[Wittrs] Re: Further Thoughts on Dennett, Searle and the Conundrum of Dualism

  • From: "SWM" <SWMirsky@xxxxxxx>
  • To: wittrsamr@xxxxxxxxxxxxx
  • Date: Sun, 28 Mar 2010 02:29:14 -0000

--- In Wittrs@xxxxxxxxxxxxxxx, Gordon Swobe <wittrsamr@...> wrote:

> The experiment itself plainly concerns syntax and semantics, Stuart.

> We put a conscious man in a room and give him a formal syntactical program 
> for conversing in Chinese. He implements it as would a computer. Nobody 
> expects the program to give the man consciousness, because the man has 
> consciousness going into the room!
>

The issue is whether a computer can be conscious. The man is already. But his 
consciousness is irrelevant to what the machine can do since all he is doing is 
what a simple Turing Machine mechanism would do and we know that can be 
accomplished mindlessly (except for the set up that goes into it).

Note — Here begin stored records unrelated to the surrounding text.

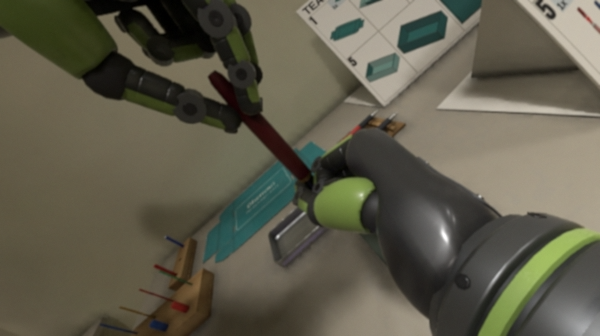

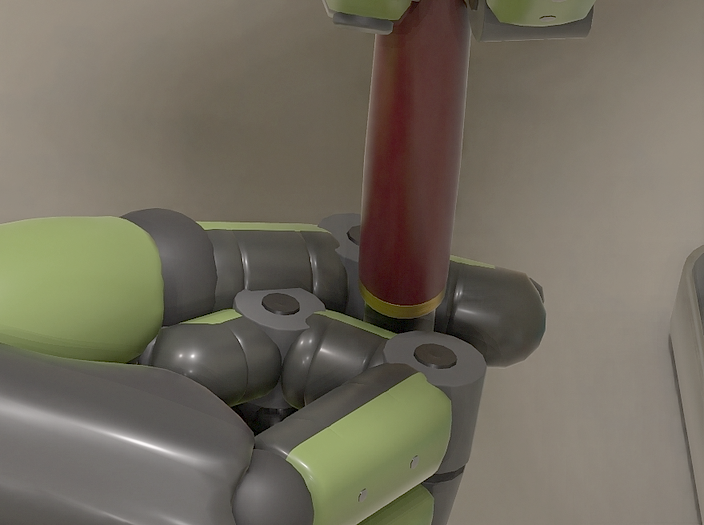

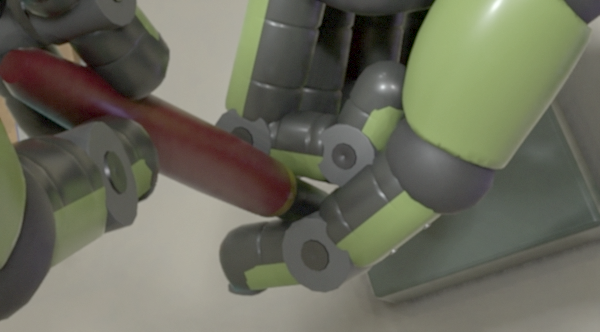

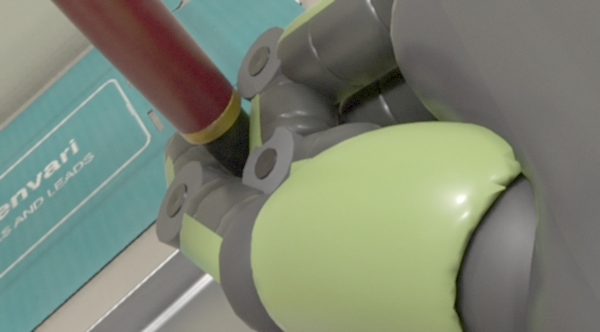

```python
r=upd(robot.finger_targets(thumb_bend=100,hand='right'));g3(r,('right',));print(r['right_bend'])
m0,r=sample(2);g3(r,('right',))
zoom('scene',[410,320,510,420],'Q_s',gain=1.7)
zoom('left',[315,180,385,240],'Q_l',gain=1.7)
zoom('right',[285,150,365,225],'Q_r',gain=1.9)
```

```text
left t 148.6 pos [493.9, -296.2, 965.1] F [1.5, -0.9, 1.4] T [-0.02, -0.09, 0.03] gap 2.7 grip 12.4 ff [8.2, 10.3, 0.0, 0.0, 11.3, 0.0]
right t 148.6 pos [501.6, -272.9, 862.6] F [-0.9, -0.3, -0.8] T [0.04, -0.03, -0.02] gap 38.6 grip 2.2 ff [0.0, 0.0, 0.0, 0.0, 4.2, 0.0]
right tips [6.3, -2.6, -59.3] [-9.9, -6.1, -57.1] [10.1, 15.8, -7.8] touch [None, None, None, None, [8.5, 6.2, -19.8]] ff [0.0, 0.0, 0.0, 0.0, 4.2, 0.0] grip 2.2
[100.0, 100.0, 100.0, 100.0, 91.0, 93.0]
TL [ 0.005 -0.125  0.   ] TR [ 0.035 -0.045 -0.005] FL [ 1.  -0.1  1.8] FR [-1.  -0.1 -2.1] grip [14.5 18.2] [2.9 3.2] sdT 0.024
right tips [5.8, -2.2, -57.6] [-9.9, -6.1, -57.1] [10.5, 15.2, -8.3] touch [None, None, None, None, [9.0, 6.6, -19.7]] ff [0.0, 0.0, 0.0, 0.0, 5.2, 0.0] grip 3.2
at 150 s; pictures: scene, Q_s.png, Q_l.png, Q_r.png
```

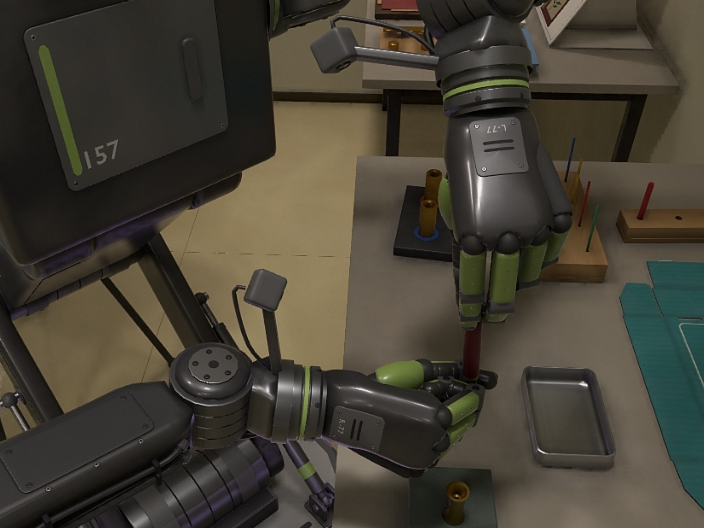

> The man becomes, in effect, a conscious computer. Now we want to know if he 
> can get semantics from syntax.
>

Right as a computer performing rote processes he has no understanding of what 
he is outputting. The System Reply argues that the man, being just a proxy for 
a mindless cog in the machine, wouldn't necessarily have to know what is going 
on for the system to. The trick in the argument, however, is that it is 
premised on an underspecked system. It is so premised because Searle assumes 
that understanding is a basic quality which will show up in the system if the 
processes underway have the capacity to be conscious.

BUT THIS MISSES THE POINT THAT CONSCIOUSNESS MAY JUST BE A SYSTEM PROPERTY in 
which case the configuration, the organization or arrangement of the processes 
is what matter, not the presence of understanding IN any of the constituent 
processes.


> We see that he cannot get semantics from syntax even despite having 
> consciousness. He can understand the stories from implementing the English 
> version of the program, but not so from implementing the Chinese version.
>

Right, he's just a cog, not the system itself. (In Searle's way off the mark 
reply, he's just the hardware, not the system either!)

> Looks to me like Dennett could not refute the simple logic so he misconstrued 
> Searle and made the CRA into something other than what Searle intended. Glad 
> to see that Searle called him on it.
>
> -gts


Looks to me like you haven't grasped Dennett's point as of now. What Searle 
"called him on" is absurd as the writer of that site you referred us to and 
Hauser, whom he apparently quotes, point out.

Did you read their critique of Searle's calling Dennett on it or just did you 
just leap at the quote, as if it resolved all the problems?